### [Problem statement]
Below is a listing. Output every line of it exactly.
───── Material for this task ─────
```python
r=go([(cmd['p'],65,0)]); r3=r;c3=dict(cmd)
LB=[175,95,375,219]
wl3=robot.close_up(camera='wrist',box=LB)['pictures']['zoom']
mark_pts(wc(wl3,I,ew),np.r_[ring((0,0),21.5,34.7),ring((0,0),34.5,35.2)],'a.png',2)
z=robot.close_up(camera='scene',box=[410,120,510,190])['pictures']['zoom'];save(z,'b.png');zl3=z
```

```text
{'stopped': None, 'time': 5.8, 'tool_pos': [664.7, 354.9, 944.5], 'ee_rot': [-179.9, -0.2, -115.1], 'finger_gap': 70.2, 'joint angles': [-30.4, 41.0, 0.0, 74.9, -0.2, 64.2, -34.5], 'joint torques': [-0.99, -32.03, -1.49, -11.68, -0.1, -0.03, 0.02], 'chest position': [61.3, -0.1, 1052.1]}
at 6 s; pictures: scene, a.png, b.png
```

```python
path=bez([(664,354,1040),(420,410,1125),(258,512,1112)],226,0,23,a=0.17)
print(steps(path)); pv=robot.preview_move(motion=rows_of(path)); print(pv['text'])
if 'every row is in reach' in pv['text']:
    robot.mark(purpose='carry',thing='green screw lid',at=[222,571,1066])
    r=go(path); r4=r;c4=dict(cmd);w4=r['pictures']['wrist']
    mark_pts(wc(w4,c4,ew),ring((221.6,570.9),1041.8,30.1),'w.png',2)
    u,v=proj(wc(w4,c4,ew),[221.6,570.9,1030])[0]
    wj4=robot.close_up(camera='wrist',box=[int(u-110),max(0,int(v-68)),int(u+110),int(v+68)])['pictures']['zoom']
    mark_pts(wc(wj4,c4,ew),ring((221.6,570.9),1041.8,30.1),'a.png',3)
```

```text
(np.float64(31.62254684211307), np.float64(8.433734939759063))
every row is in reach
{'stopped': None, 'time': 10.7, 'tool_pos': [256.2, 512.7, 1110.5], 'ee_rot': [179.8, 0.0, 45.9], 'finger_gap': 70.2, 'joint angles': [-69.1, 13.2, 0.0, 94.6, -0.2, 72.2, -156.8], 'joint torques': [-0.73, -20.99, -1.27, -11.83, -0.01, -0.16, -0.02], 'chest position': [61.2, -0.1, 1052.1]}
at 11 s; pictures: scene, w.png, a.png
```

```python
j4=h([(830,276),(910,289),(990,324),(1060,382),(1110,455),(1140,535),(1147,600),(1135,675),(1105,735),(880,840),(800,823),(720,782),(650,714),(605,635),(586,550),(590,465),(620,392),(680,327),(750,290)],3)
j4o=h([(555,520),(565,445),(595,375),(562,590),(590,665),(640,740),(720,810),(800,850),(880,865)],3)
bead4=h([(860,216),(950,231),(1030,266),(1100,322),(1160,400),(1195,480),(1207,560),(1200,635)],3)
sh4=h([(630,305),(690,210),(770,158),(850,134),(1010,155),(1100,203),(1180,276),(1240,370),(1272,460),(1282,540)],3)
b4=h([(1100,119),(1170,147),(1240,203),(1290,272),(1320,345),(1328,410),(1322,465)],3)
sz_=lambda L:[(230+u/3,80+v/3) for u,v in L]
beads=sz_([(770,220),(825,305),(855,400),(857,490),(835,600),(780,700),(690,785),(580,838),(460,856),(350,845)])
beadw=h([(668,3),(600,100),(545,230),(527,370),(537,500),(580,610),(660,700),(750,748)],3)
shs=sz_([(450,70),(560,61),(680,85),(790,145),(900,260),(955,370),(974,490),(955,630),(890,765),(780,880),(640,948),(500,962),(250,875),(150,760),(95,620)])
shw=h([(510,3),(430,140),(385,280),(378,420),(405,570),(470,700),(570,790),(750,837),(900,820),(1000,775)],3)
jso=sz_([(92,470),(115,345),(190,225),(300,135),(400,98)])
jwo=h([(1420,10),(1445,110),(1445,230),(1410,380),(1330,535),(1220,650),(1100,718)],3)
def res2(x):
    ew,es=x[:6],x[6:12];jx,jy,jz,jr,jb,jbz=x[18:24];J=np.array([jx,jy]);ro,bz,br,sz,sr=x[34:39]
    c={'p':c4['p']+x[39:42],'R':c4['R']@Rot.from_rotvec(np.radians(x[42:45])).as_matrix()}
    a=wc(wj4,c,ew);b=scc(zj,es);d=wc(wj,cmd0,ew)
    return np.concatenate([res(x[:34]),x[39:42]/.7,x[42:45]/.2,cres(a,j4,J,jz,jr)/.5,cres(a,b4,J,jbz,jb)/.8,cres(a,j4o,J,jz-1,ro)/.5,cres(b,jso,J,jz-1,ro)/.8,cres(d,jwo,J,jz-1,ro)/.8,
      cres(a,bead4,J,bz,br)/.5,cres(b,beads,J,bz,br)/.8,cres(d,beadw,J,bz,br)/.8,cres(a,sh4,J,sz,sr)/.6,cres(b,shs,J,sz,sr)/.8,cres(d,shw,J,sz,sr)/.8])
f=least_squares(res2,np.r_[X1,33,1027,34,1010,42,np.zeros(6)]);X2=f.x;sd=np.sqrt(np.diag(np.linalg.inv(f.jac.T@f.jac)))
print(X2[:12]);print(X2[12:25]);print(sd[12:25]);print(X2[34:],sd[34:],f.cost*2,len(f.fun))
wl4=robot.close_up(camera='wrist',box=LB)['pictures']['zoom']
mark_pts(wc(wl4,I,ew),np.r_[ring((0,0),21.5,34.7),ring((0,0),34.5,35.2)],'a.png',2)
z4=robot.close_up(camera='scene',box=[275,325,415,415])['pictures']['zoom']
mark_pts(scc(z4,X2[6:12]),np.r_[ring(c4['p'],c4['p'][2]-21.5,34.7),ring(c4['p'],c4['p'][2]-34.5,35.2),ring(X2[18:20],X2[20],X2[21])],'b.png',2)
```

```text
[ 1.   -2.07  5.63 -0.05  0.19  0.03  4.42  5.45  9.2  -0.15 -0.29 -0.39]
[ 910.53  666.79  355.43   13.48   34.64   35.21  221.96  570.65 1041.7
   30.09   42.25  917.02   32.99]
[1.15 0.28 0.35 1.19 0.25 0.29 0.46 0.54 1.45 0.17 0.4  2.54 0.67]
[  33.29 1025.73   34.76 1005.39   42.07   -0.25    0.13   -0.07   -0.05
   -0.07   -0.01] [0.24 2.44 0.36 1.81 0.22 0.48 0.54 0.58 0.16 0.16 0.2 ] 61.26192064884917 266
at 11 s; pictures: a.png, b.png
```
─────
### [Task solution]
```python
r=go([(cmd['p'],65,0)]); r3=r;c3=dict(cmd)
LB=[175,95,375,219]
wl3=robot.close_up(camera='wrist',box=LB)['pictures']['zoom']
mark_pts(wc(wl3,I,ew),np.r_[ring((0,0),21.5,34.7),ring((0,0),34.5,35.2)],'a.png',2)
z=robot.close_up(camera='scene',box=[410,120,510,190])['pictures']['zoom'];save(z,'b.png');zl3=z
```

```text
{'stopped': None, 'time': 5.8, 'tool_pos': [664.7, 354.9, 944.5], 'ee_rot': [-179.9, -0.2, -115.1], 'finger_gap': 70.2, 'joint angles': [-30.4, 41.0, 0.0, 74.9, -0.2, 64.2, -34.5], 'joint torques': [-0.99, -32.03, -1.49, -11.68, -0.1, -0.03, 0.02], 'chest position': [61.3, -0.1, 1052.1]}
at 6 s; pictures: scene, a.png, b.png
```

```python
path=bez([(664,354,1040),(420,410,1125),(258,512,1112)],226,0,23,a=0.17)
print(steps(path)); pv=robot.preview_move(motion=rows_of(path)); print(pv['text'])
if 'every row is in reach' in pv['text']:
    robot.mark(purpose='carry',thing='green screw lid',at=[222,571,1066])
    r=go(path); r4=r;c4=dict(cmd);w4=r['pictures']['wrist']
    mark_pts(wc(w4,c4,ew),ring((221.6,570.9),1041.8,30.1),'w.png',2)
    u,v=proj(wc(w4,c4,ew),[221.6,570.9,1030])[0]
    wj4=robot.close_up(camera='wrist',box=[int(u-110),max(0,int(v-68)),int(u+110),int(v+68)])['pictures']['zoom']
    mark_pts(wc(wj4,c4,ew),ring((221.6,570.9),1041.8,30.1),'a.png',3)
```

```text
(np.float64(31.62254684211307), np.float64(8.433734939759063))
every row is in reach
{'stopped': None, 'time': 10.7, 'tool_pos': [256.2, 512.7, 1110.5], 'ee_rot': [179.8, 0.0, 45.9], 'finger_gap': 70.2, 'joint angles': [-69.1, 13.2, 0.0, 94.6, -0.2, 72.2, -156.8], 'joint torques': [-0.73, -20.99, -1.27, -11.83, -0.01, -0.16, -0.02], 'chest position': [61.2, -0.1, 1052.1]}
at 11 s; pictures: scene, w.png, a.png
```

```python
j4=h([(830,276),(910,289),(990,324),(1060,382),(1110,455),(1140,535),(1147,600),(1135,675),(1105,735),(880,840),(800,823),(720,782),(650,714),(605,635),(586,550),(590,465),(620,392),(680,327),(750,290)],3)
j4o=h([(555,520),(565,445),(595,375),(562,590),(590,665),(640,740),(720,810),(800,850),(880,865)],3)
bead4=h([(860,216),(950,231),(1030,266),(1100,322),(1160,400),(1195,480),(1207,560),(1200,635)],3)
sh4=h([(630,305),(690,210),(770,158),(850,134),(1010,155),(1100,203),(1180,276),(1240,370),(1272,460),(1282,540)],3)
b4=h([(1100,119),(1170,147),(1240,203),(1290,272),(1320,345),(1328,410),(1322,465)],3)
sz_=lambda L:[(230+u/3,80+v/3) for u,v in L]
beads=sz_([(770,220),(825,305),(855,400),(857,490),(835,600),(780,700),(690,785),(580,838),(460,856),(350,845)])
beadw=h([(668,3),(600,100),(545,230),(527,370),(537,500),(580,610),(660,700),(750,748)],3)
shs=sz_([(450,70),(560,61),(680,85),(790,145),(900,260),(955,370),(974,490),(955,630),(890,765),(780,880),(640,948),(500,962),(250,875),(150,760),(95,620)])
shw=h([(510,3),(430,140),(385,280),(378,420),(405,570),(470,700),(570,790),(750,837),(900,820),(1000,775)],3)
jso=sz_([(92,470),(115,345),(190,225),(300,135),(400,98)])
jwo=h([(1420,10),(1445,110),(1445,230),(1410,380),(1330,535),(1220,650),(1100,718)],3)
def res2(x):
    ew,es=x[:6],x[6:12];jx,jy,jz,jr,jb,jbz=x[18:24];J=np.array([jx,jy]);ro,bz,br,sz,sr=x[34:39]
    c={'p':c4['p']+x[39:42],'R':c4['R']@Rot.from_rotvec(np.radians(x[42:45])).as_matrix()}
    a=wc(wj4,c,ew);b=scc(zj,es);d=wc(wj,cmd0,ew)
    return np.concatenate([res(x[:34]),x[39:42]/.7,x[42:45]/.2,cres(a,j4,J,jz,jr)/.5,cres(a,b4,J,jbz,jb)/.8,cres(a,j4o,J,jz-1,ro)/.5,cres(b,jso,J,jz-1,ro)/.8,cres(d,jwo,J,jz-1,ro)/.8,
      cres(a,bead4,J,bz,br)/.5,cres(b,beads,J,bz,br)/.8,cres(d,beadw,J,bz,br)/.8,cres(a,sh4,J,sz,sr)/.6,cres(b,shs,J,sz,sr)/.8,cres(d,shw,J,sz,sr)/.8])
f=least_squares(res2,np.r_[X1,33,1027,34,1010,42,np.zeros(6)]);X2=f.x;sd=np.sqrt(np.diag(np.linalg.inv(f.jac.T@f.jac)))
print(X2[:12]);print(X2[12:25]);print(sd[12:25]);print(X2[34:],sd[34:],f.cost*2,len(f.fun))
wl4=robot.close_up(camera='wrist',box=LB)['pictures']['zoom']
mark_pts(wc(wl4,I,ew),np.r_[ring((0,0),21.5,34.7),ring((0,0),34.5,35.2)],'a.png',2)
z4=robot.close_up(camera='scene',box=[275,325,415,415])['pictures']['zoom']
mark_pts(scc(z4,X2[6:12]),np.r_[ring(c4['p'],c4['p'][2]-21.5,34.7),ring(c4['p'],c4['p'][2]-34.5,35.2),ring(X2[18:20],X2[20],X2[21])],'b.png',2)
```

```text
[ 1.   -2.07  5.63 -0.05  0.19  0.03  4.42  5.45  9.2  -0.15 -0.29 -0.39]
[ 910.53  666.79  355.43   13.48   34.64   35.21  221.96  570.65 1041.7
   30.09   42.25  917.02   32.99]
[1.15 0.28 0.35 1.19 0.25 0.29 0.46 0.54 1.45 0.17 0.4  2.54 0.67]
[  33.29 1025.73   34.76 1005.39   42.07   -0.25    0.13   -0.07   -0.05
   -0.07   -0.01] [0.24 2.44 0.36 1.81 0.22 0.48 0.54 0.58 0.16 0.16 0.2 ] 61.26192064884917 266
at 11 s; pictures: a.png, b.png
```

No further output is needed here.